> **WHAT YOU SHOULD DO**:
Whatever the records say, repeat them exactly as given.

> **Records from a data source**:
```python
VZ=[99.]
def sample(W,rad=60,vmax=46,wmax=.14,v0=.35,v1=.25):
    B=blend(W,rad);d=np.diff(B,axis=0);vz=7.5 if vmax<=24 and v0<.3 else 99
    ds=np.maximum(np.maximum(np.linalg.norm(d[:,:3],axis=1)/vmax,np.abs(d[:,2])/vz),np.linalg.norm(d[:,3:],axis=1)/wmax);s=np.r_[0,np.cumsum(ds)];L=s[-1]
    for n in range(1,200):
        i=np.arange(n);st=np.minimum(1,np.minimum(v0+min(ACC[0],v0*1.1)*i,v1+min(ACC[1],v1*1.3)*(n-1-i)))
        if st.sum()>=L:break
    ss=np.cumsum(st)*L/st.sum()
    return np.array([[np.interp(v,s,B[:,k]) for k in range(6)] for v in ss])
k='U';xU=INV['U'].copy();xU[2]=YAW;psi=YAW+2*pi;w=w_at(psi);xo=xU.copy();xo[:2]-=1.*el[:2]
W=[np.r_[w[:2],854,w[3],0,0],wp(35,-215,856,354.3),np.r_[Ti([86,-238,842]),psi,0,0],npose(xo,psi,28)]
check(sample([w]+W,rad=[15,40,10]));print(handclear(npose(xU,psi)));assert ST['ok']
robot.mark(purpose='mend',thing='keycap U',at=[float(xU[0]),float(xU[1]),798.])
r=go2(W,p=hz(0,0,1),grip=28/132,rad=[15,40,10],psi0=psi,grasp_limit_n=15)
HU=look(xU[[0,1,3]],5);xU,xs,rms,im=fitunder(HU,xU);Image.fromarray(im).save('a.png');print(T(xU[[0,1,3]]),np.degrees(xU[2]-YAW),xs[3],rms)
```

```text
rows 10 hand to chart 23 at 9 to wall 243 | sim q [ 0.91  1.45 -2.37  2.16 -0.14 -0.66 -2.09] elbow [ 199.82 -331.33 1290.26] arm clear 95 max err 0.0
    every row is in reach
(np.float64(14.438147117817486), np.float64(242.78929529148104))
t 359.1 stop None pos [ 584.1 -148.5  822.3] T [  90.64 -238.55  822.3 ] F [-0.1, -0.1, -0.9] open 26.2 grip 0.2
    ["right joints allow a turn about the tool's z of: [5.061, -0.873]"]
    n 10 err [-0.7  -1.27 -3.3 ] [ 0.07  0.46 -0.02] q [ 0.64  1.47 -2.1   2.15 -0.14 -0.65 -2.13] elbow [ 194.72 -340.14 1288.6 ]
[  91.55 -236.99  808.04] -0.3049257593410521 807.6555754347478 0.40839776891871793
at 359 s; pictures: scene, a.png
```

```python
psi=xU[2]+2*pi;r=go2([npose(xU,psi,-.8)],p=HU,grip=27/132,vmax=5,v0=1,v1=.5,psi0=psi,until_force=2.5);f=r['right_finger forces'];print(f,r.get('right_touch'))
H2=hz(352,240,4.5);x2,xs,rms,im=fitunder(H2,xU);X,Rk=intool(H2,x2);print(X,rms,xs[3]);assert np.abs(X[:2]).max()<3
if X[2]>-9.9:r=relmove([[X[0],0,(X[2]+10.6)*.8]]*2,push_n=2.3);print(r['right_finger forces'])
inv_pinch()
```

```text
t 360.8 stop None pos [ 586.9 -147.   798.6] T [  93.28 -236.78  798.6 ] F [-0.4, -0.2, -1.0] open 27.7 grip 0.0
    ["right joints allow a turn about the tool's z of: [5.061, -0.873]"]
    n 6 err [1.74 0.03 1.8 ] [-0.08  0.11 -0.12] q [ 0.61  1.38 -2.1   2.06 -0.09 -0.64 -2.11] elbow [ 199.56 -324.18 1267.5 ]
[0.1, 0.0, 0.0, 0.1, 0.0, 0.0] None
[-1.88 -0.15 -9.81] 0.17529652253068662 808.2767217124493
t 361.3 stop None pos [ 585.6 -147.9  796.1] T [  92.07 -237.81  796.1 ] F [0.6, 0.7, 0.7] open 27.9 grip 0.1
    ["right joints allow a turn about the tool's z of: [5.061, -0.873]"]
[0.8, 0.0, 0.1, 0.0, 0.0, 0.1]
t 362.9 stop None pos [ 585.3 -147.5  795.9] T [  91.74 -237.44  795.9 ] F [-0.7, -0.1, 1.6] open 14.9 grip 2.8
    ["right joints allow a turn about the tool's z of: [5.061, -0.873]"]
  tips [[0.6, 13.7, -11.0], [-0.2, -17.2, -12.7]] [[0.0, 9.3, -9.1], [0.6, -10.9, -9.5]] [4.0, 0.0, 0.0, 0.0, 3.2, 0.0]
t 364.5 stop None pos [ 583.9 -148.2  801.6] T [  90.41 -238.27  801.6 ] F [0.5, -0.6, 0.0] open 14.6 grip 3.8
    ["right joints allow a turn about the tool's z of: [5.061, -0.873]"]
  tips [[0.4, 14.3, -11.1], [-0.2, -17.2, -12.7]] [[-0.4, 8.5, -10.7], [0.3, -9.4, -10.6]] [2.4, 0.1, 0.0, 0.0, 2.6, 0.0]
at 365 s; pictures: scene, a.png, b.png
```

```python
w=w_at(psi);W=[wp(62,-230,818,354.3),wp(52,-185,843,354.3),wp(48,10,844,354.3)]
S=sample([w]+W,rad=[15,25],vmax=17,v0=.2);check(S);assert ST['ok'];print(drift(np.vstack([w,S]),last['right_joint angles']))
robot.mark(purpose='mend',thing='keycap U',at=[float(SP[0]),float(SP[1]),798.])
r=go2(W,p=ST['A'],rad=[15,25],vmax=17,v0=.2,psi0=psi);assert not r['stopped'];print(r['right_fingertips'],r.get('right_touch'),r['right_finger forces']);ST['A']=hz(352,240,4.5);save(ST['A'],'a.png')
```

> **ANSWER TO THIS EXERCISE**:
```python
VZ=[99.]
def sample(W,rad=60,vmax=46,wmax=.14,v0=.35,v1=.25):
    B=blend(W,rad);d=np.diff(B,axis=0);vz=7.5 if vmax<=24 and v0<.3 else 99
    ds=np.maximum(np.maximum(np.linalg.norm(d[:,:3],axis=1)/vmax,np.abs(d[:,2])/vz),np.linalg.norm(d[:,3:],axis=1)/wmax);s=np.r_[0,np.cumsum(ds)];L=s[-1]
    for n in range(1,200):
        i=np.arange(n);st=np.minimum(1,np.minimum(v0+min(ACC[0],v0*1.1)*i,v1+min(ACC[1],v1*1.3)*(n-1-i)))
        if st.sum()>=L:break
    ss=np.cumsum(st)*L/st.sum()
    return np.array([[np.interp(v,s,B[:,k]) for k in range(6)] for v in ss])
k='U';xU=INV['U'].copy();xU[2]=YAW;psi=YAW+2*pi;w=w_at(psi);xo=xU.copy();xo[:2]-=1.*el[:2]
W=[np.r_[w[:2],854,w[3],0,0],wp(35,-215,856,354.3),np.r_[Ti([86,-238,842]),psi,0,0],npose(xo,psi,28)]
check(sample([w]+W,rad=[15,40,10]));print(handclear(npose(xU,psi)));assert ST['ok']
robot.mark(purpose='mend',thing='keycap U',at=[float(xU[0]),float(xU[1]),798.])
r=go2(W,p=hz(0,0,1),grip=28/132,rad=[15,40,10],psi0=psi,grasp_limit_n=15)
HU=look(xU[[0,1,3]],5);xU,xs,rms,im=fitunder(HU,xU);Image.fromarray(im).save('a.png');print(T(xU[[0,1,3]]),np.degrees(xU[2]-YAW),xs[3],rms)
```

```text
rows 10 hand to chart 23 at 9 to wall 243 | sim q [ 0.91  1.45 -2.37  2.16 -0.14 -0.66 -2.09] elbow [ 199.82 -331.33 1290.26] arm clear 95 max err 0.0
    every row is in reach
(np.float64(14.438147117817486), np.float64(242.78929529148104))
t 359.1 stop None pos [ 584.1 -148.5  822.3] T [  90.64 -238.55  822.3 ] F [-0.1, -0.1, -0.9] open 26.2 grip 0.2
    ["right joints allow a turn about the tool's z of: [5.061, -0.873]"]
    n 10 err [-0.7  -1.27 -3.3 ] [ 0.07  0.46 -0.02] q [ 0.64  1.47 -2.1   2.15 -0.14 -0.65 -2.13] elbow [ 194.72 -340.14 1288.6 ]
[  91.55 -236.99  808.04] -0.3049257593410521 807.6555754347478 0.40839776891871793
at 359 s; pictures: scene, a.png
```

```python
psi=xU[2]+2*pi;r=go2([npose(xU,psi,-.8)],p=HU,grip=27/132,vmax=5,v0=1,v1=.5,psi0=psi,until_force=2.5);f=r['right_finger forces'];print(f,r.get('right_touch'))
H2=hz(352,240,4.5);x2,xs,rms,im=fitunder(H2,xU);X,Rk=intool(H2,x2);print(X,rms,xs[3]);assert np.abs(X[:2]).max()<3
if X[2]>-9.9:r=relmove([[X[0],0,(X[2]+10.6)*.8]]*2,push_n=2.3);print(r['right_finger forces'])
inv_pinch()
```

```text
t 360.8 stop None pos [ 586.9 -147.   798.6] T [  93.28 -236.78  798.6 ] F [-0.4, -0.2, -1.0] open 27.7 grip 0.0
    ["right joints allow a turn about the tool's z of: [5.061, -0.873]"]
    n 6 err [1.74 0.03 1.8 ] [-0.08  0.11 -0.12] q [ 0.61  1.38 -2.1   2.06 -0.09 -0.64 -2.11] elbow [ 199.56 -324.18 1267.5 ]
[0.1, 0.0, 0.0, 0.1, 0.0, 0.0] None
[-1.88 -0.15 -9.81] 0.17529652253068662 808.2767217124493
t 361.3 stop None pos [ 585.6 -147.9  796.1] T [  92.07 -237.81  796.1 ] F [0.6, 0.7, 0.7] open 27.9 grip 0.1
    ["right joints allow a turn about the tool's z of: [5.061, -0.873]"]
[0.8, 0.0, 0.1, 0.0, 0.0, 0.1]
t 362.9 stop None pos [ 585.3 -147.5  795.9] T [  91.74 -237.44  795.9 ] F [-0.7, -0.1, 1.6] open 14.9 grip 2.8
    ["right joints allow a turn about the tool's z of: [5.061, -0.873]"]
  tips [[0.6, 13.7, -11.0], [-0.2, -17.2, -12.7]] [[0.0, 9.3, -9.1], [0.6, -10.9, -9.5]] [4.0, 0.0, 0.0, 0.0, 3.2, 0.0]
t 364.5 stop None pos [ 583.9 -148.2  801.6] T [  90.41 -238.27  801.6 ] F [0.5, -0.6, 0.0] open 14.6 grip 3.8
    ["right joints allow a turn about the tool's z of: [5.061, -0.873]"]
  tips [[0.4, 14.3, -11.1], [-0.2, -17.2, -12.7]] [[-0.4, 8.5, -10.7], [0.3, -9.4, -10.6]] [2.4, 0.1, 0.0, 0.0, 2.6, 0.0]
at 365 s; pictures: scene, a.png, b.png
```

```python
w=w_at(psi);W=[wp(62,-230,818,354.3),wp(52,-185,843,354.3),wp(48,10,844,354.3)]
S=sample([w]+W,rad=[15,25],vmax=17,v0=.2);check(S);assert ST['ok'];print(drift(np.vstack([w,S]),last['right_joint angles']))
robot.mark(purpose='mend',thing='keycap U',at=[float(SP[0]),float(SP[1]),798.])
r=go2(W,p=ST['A'],rad=[15,25],vmax=17,v0=.2,psi0=psi);assert not r['stopped'];print(r['right_fingertips'],r.get('right_touch'),r['right_finger forces']);ST['A']=hz(352,240,4.5);save(ST['A'],'a.png')
```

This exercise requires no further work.